Assim, com elas combinadas entre si, não me restou alternativa. Naquela noite de Natal eu fiquei até as 23h na casa na minha namorada. Eles foram gentis à ponto de antecipar a ceia para 22h somente para que eu pudesse estar junto à eles na ceia e na troca de presentes. Não foi meu primeiro Natal em família, mas naquela noite eu entendi o quão importante era estar com a família no Natal.

Então, eu me despedi e agradeci pela noite especial. Voltei para o hospital onde meu irmão havia me rendido por algumas horas. Meu pai ficou em casa, cuidando da minha avó que não poderia ficar sozinha por lá. Ao entrar no quarto disse à minha mãe que minha namorada e a mãe dela viriam visitá-la no dia seguinte e que os presentes teriam que esperar. Ela sorriu e disse que o presente dela já havia chegado.

O tempo passou, minha mãe finalmente teve alta umas duas semanas depois e voltou para casa. Alguns meses depois meu namoro ruiu e acabou não dando certo. Eu guardo algumas mágoas daquele relacionamento, é verdade. Mas não posso negar aquele momento onde ela foi uma garota muito legal.

Ah sim… eu não contei sobre os presentes, não é mesmo? Ganhei algumas roupas da minha namorada e sua família. Não me lembro do meu pai ter comprado algo pra mim e claro que nem pensei nisso na época. Mas o meu maior presente eu comemoro ainda todos os Natais desde então: minha mãe está conosco até hoje. Já se vão 28 anos desde aquele Natal de 1995 e minha mãe está hoje com 79 anos de idade. Claro que a idade e outros problemas de saúde surgiram. Mas aquele câncer ficou para trás. Curada? Gosto de pensar que sim…

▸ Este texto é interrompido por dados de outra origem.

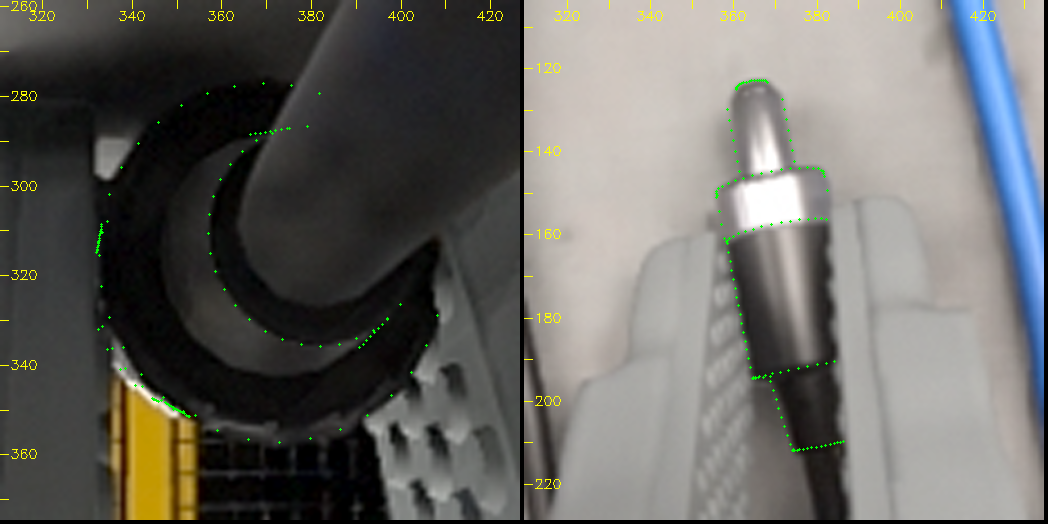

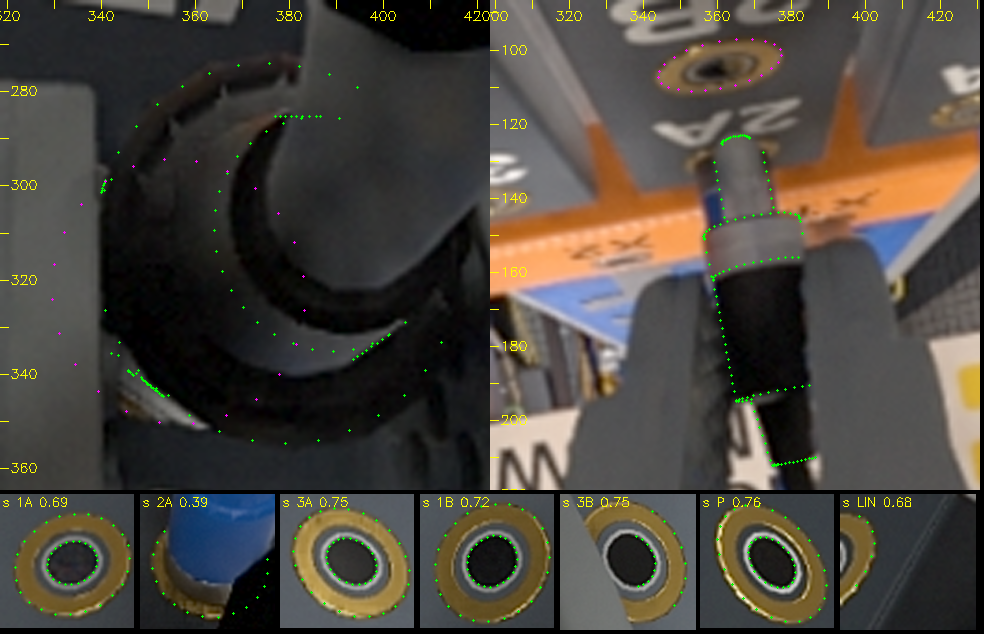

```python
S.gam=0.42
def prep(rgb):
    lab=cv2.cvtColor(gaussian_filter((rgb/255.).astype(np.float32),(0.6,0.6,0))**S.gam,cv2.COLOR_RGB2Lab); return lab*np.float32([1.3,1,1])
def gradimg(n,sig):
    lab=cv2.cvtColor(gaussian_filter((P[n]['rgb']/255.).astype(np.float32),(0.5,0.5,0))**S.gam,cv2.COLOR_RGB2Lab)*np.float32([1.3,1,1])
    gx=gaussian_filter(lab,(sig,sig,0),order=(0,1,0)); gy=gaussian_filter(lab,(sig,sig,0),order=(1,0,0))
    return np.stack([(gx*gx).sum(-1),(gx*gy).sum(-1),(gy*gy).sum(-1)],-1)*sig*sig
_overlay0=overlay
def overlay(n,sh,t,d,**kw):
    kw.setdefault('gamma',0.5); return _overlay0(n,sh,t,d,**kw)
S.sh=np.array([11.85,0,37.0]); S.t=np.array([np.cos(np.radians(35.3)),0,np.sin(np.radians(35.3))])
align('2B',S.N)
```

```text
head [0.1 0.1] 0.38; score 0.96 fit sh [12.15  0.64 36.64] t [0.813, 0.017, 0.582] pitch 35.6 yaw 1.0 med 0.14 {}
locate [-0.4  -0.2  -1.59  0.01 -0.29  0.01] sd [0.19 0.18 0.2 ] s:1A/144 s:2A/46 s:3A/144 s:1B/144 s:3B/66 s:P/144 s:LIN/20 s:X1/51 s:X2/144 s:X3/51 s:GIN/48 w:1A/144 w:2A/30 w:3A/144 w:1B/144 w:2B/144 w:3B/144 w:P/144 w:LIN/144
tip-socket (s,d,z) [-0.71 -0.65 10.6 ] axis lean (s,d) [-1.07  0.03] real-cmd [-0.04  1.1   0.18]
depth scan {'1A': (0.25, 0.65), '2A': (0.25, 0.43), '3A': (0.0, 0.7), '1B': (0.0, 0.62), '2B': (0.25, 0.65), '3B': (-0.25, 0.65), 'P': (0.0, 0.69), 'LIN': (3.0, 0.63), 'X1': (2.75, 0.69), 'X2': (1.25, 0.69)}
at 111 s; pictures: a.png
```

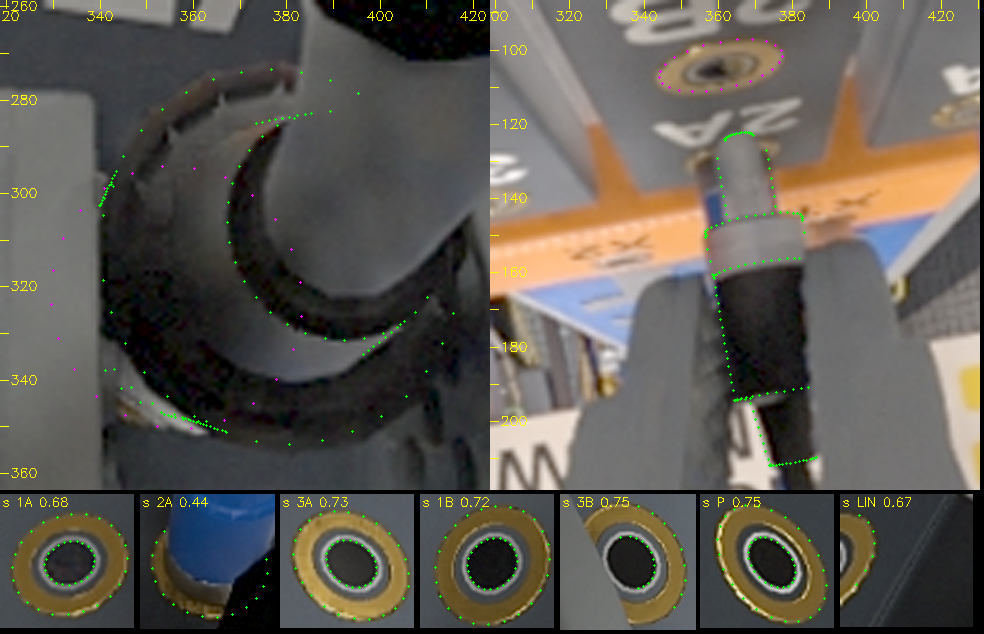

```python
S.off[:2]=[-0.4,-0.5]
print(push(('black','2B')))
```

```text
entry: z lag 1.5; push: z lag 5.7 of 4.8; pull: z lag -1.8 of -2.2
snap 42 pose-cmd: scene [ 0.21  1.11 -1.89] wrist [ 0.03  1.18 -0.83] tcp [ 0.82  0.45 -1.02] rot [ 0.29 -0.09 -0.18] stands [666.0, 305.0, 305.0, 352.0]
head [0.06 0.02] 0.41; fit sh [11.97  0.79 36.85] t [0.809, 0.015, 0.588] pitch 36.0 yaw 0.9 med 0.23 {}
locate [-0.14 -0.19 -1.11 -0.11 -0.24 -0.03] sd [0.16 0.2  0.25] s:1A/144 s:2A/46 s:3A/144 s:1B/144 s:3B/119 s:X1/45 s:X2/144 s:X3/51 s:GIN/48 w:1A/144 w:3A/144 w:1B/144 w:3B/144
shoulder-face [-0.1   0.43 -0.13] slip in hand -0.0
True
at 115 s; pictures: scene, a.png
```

Então… mesmo com os presentes materiais… mesmo com os Natais em família que minha esposa Ana Paula me propiciou desde nosso primeiro ano de namoro, mesmo com minhas filhas crescendo felizes e com saúde, eu tenho todos os anos o presente de Natal mais incrível que já ganhei… minha mãe está aqui até hoje.

O Natal… oras… ele deve ser em família. Mesmo que a família não possa estar reunida. Ela deve estar reunida dentro de você. E estes são meus votos de Natal para o ano de 2023.

Uma noite de alegrias e paz para todos. Dentro do possível, junto à sua família.